I went quickly over your plunk and found a number of small issues. Not that you did anything wrong, but often you opted
for the most expensive way (from a performance view). all those small things combined makes your solution feeling a bit sluggish.

compare those 2 functions, and then remember that those get called a lot!

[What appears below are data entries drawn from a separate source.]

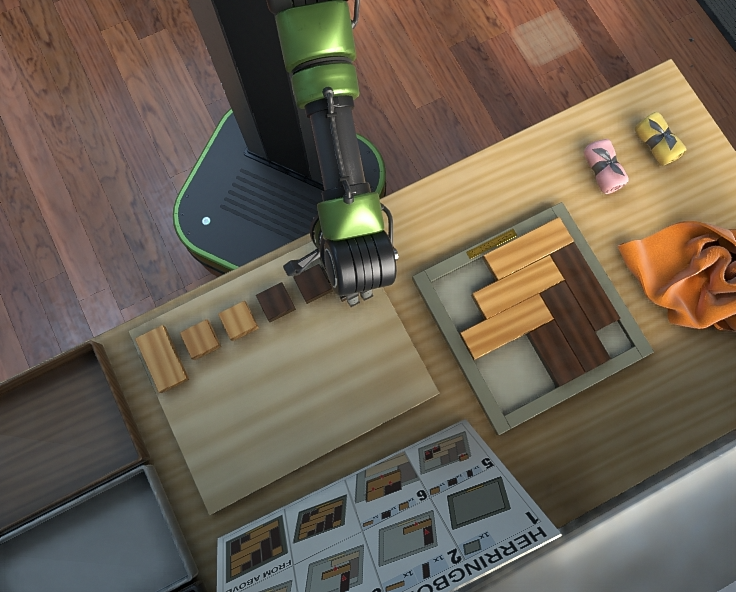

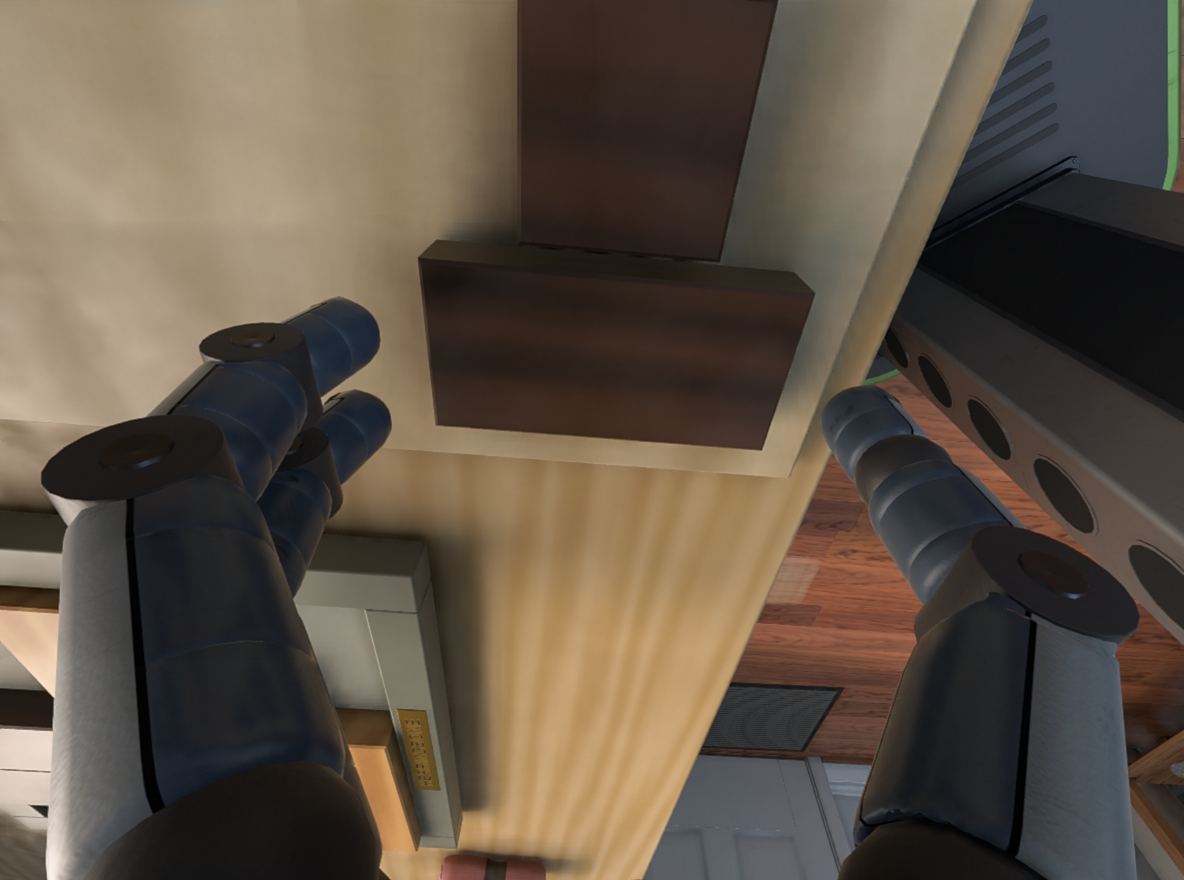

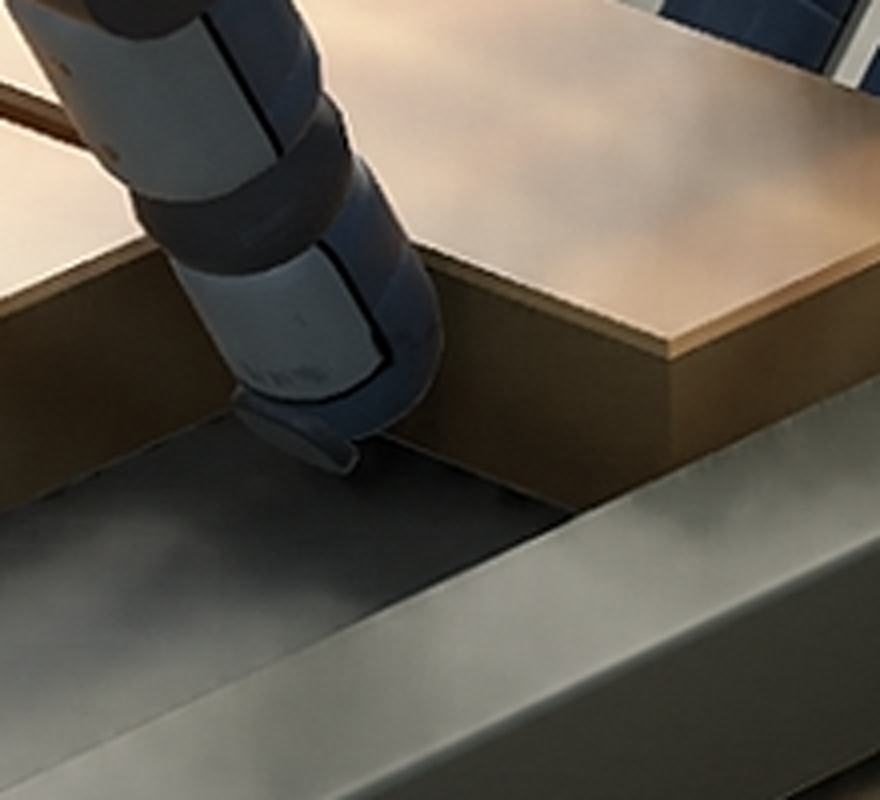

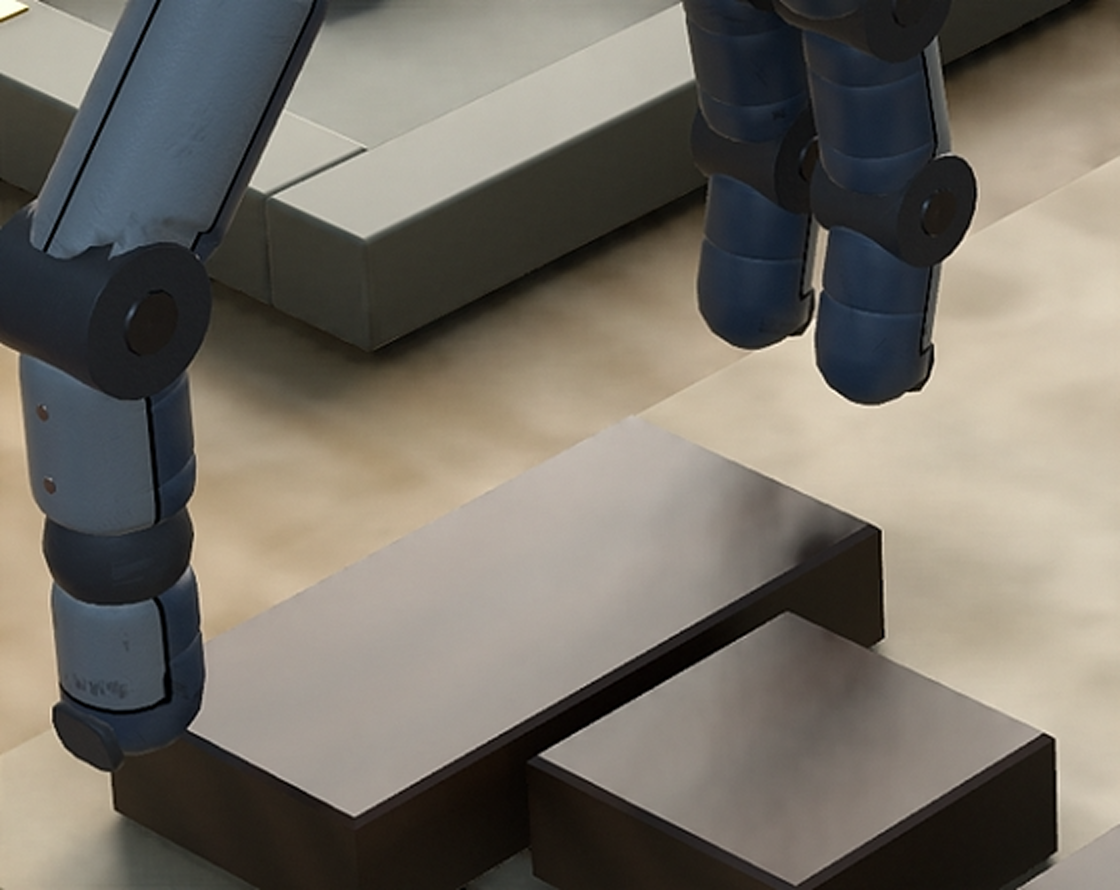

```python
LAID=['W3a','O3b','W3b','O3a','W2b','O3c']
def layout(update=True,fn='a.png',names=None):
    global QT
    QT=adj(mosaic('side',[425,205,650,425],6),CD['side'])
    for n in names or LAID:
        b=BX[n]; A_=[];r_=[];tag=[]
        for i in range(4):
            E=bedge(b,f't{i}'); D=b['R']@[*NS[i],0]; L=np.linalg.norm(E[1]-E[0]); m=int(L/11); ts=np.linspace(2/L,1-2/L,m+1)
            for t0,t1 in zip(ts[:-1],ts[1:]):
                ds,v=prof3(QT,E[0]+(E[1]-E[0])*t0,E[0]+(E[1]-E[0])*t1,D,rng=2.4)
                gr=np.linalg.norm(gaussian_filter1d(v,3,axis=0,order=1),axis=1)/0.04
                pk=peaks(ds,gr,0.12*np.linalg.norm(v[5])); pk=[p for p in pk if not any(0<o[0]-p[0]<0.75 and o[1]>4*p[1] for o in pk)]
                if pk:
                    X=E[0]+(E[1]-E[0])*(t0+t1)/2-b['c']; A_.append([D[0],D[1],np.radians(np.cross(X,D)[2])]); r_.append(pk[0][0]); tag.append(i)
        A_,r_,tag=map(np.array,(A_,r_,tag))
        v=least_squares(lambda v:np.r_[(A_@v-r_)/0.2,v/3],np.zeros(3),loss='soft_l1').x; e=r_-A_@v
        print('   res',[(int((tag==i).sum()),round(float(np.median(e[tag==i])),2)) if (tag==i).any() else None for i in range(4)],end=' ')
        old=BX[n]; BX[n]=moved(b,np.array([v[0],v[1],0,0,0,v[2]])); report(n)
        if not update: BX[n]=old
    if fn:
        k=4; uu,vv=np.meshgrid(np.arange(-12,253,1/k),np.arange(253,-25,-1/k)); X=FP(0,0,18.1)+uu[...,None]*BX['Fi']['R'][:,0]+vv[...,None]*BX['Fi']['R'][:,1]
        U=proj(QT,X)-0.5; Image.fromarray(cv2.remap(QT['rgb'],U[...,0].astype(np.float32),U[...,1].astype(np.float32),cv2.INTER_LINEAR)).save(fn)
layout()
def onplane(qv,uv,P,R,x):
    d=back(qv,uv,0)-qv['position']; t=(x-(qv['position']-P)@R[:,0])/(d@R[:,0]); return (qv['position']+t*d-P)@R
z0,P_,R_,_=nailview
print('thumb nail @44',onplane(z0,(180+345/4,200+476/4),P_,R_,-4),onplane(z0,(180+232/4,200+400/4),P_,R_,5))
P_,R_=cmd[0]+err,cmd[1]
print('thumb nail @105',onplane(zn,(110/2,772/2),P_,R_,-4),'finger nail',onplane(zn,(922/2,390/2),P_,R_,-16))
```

    getShortcutIndex = function(id) {
        for (var i = 0; i < $scope.shortcut.length; i++) {
            if (id === $scope.shortcut[i].SHORTCUTID) {
                return i;
            }
        }
    }

    getShortcutIndex = function(id) {
        var i=0 , l =  $scope.shortcut.length;
        while (id !== $scope.shortcut[i].SHORTCUTID && ++i<l) {
            //just loop
        }
        //only return i if there is indeed a match.
        return id !== $scope.shortcut[i].SHORTCUTID ? i : null;
    };

The first one traverse the entire array every time!. Also you are generating a awful of DOM that is not needed.
I did put in a directive counter, and in your orginal version it counted 1122 shortcut-new directives being generated.
User filters and ngIf to only show the items you need on screen. In te atached updated plunk I putted in just a couple of ngIf in stead of ngShow
and the count dropped to 5!!!
There is still a lot to be won. while it still only fires 5 directives, your solution has to do the looping for all, on every change…
I would replace the second nested ngRepeat with a singe one looping over the shortcut array and use a filter to get only the ‘active’ ones.
that reduces the number of loops quite a lot!
Have a look for yourself.

here is the updated plunk: http://plnkr.co/edit/oBUCFkWndGem3PG3LHb2?p=preview

If you have additional questions, don’t hesitate to ask them!